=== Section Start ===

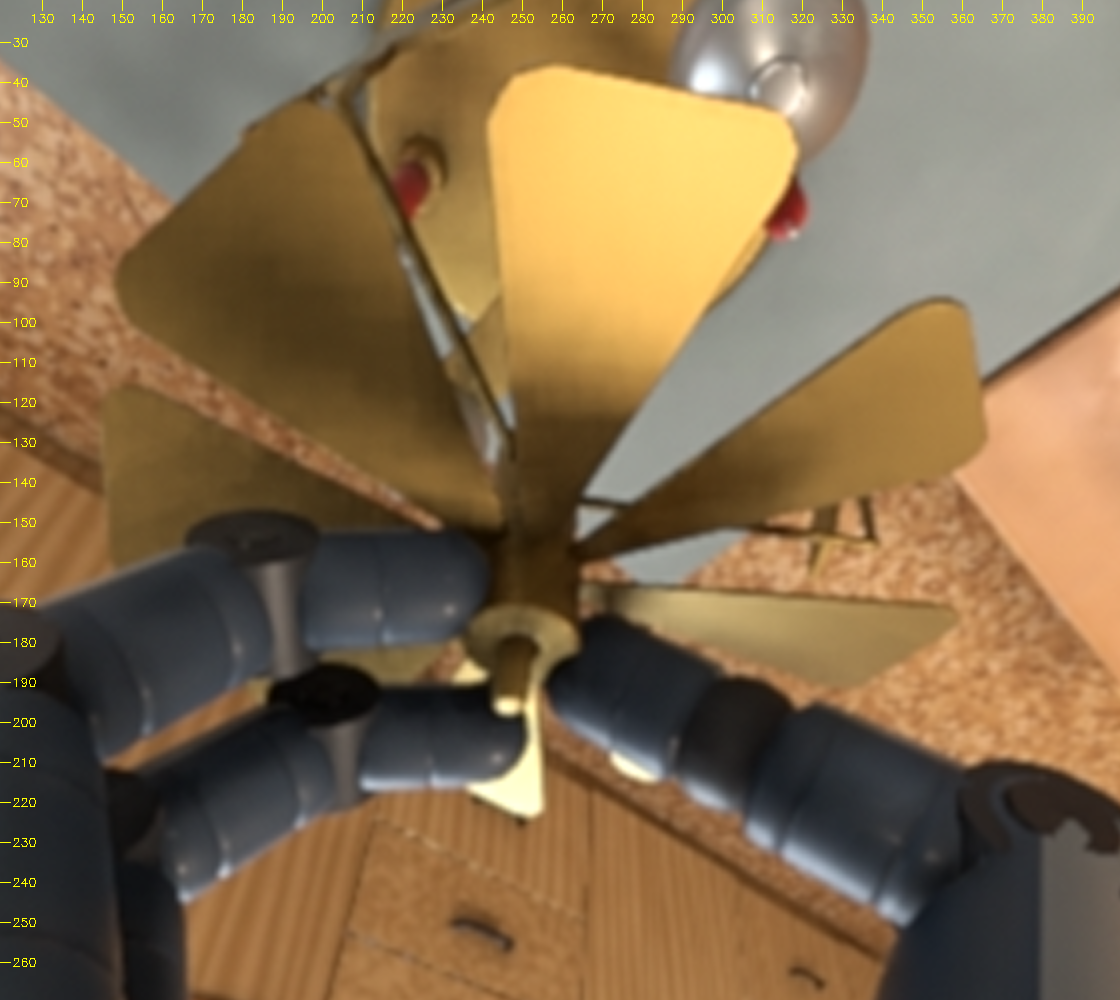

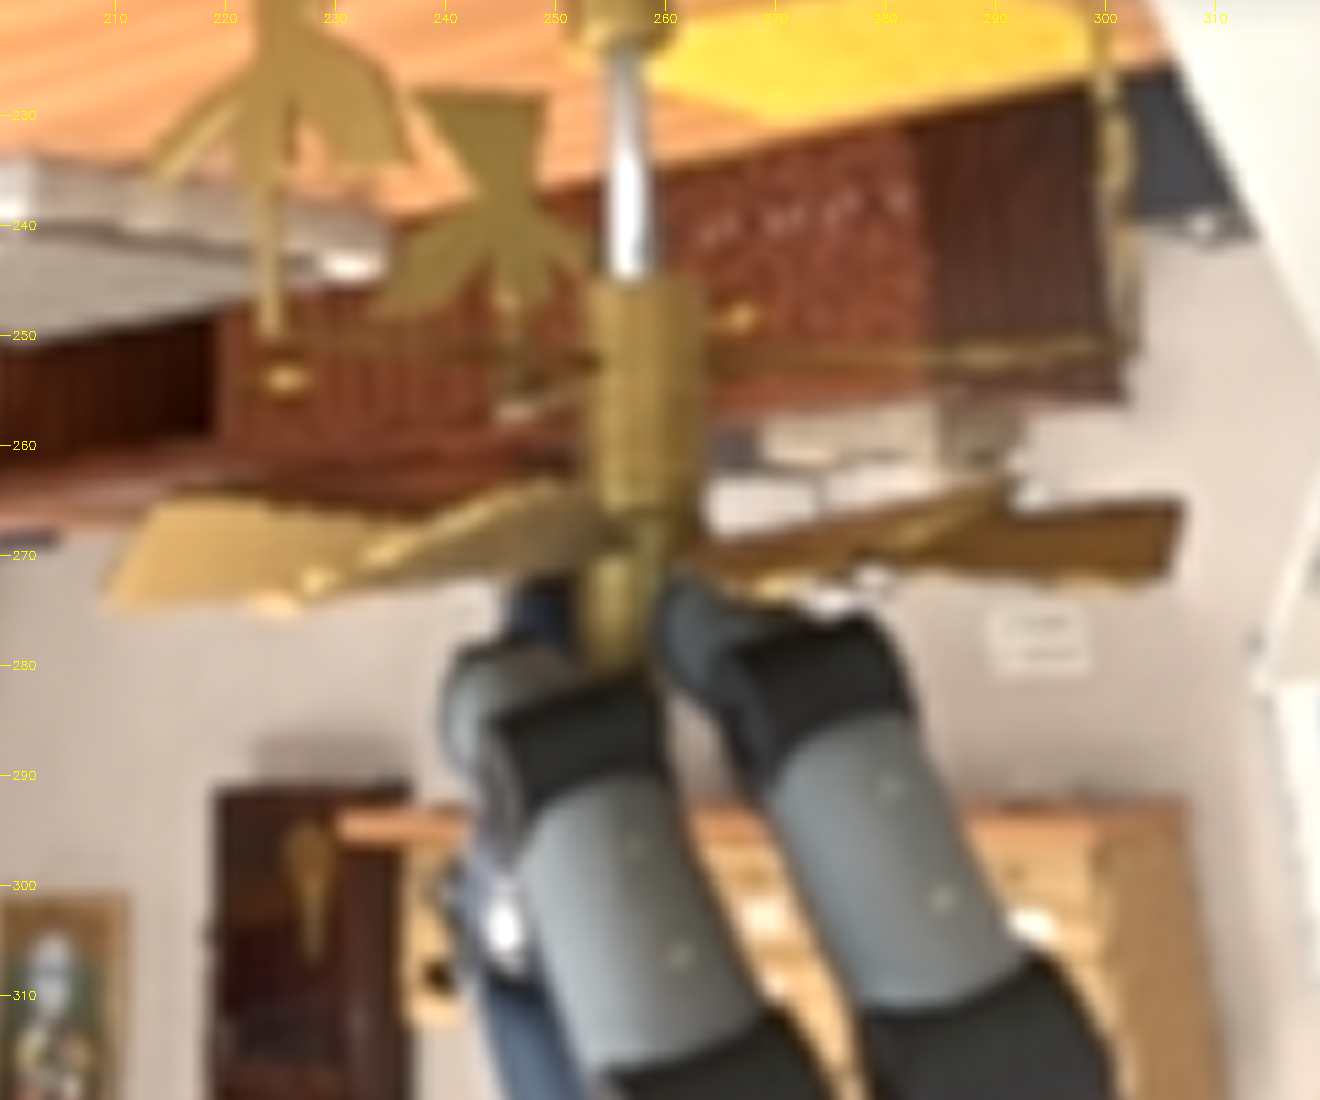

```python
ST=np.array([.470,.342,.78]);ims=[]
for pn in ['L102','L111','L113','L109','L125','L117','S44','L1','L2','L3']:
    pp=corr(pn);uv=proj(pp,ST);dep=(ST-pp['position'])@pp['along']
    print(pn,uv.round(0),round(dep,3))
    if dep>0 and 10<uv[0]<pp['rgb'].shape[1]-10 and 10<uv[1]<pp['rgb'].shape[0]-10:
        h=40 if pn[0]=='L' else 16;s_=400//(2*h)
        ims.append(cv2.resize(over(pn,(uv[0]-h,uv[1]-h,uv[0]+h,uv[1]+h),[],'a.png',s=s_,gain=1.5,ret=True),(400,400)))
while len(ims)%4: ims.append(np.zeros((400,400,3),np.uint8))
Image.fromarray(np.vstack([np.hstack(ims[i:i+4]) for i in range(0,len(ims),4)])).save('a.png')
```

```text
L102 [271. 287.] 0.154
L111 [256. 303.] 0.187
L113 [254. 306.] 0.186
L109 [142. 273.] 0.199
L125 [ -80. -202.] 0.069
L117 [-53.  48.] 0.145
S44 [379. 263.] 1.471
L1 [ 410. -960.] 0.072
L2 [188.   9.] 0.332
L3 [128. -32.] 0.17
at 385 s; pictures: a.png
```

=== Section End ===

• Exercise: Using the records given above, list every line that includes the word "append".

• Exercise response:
        ims.append(cv2.resize(over(pn,(uv[0]-h,uv[1]-h,uv[0]+h,uv[1]+h),[],'a.png',s=s_,gain=1.5,ret=True),(400,400)))
while len(ims)%4: ims.append(np.zeros((400,400,3),np.uint8))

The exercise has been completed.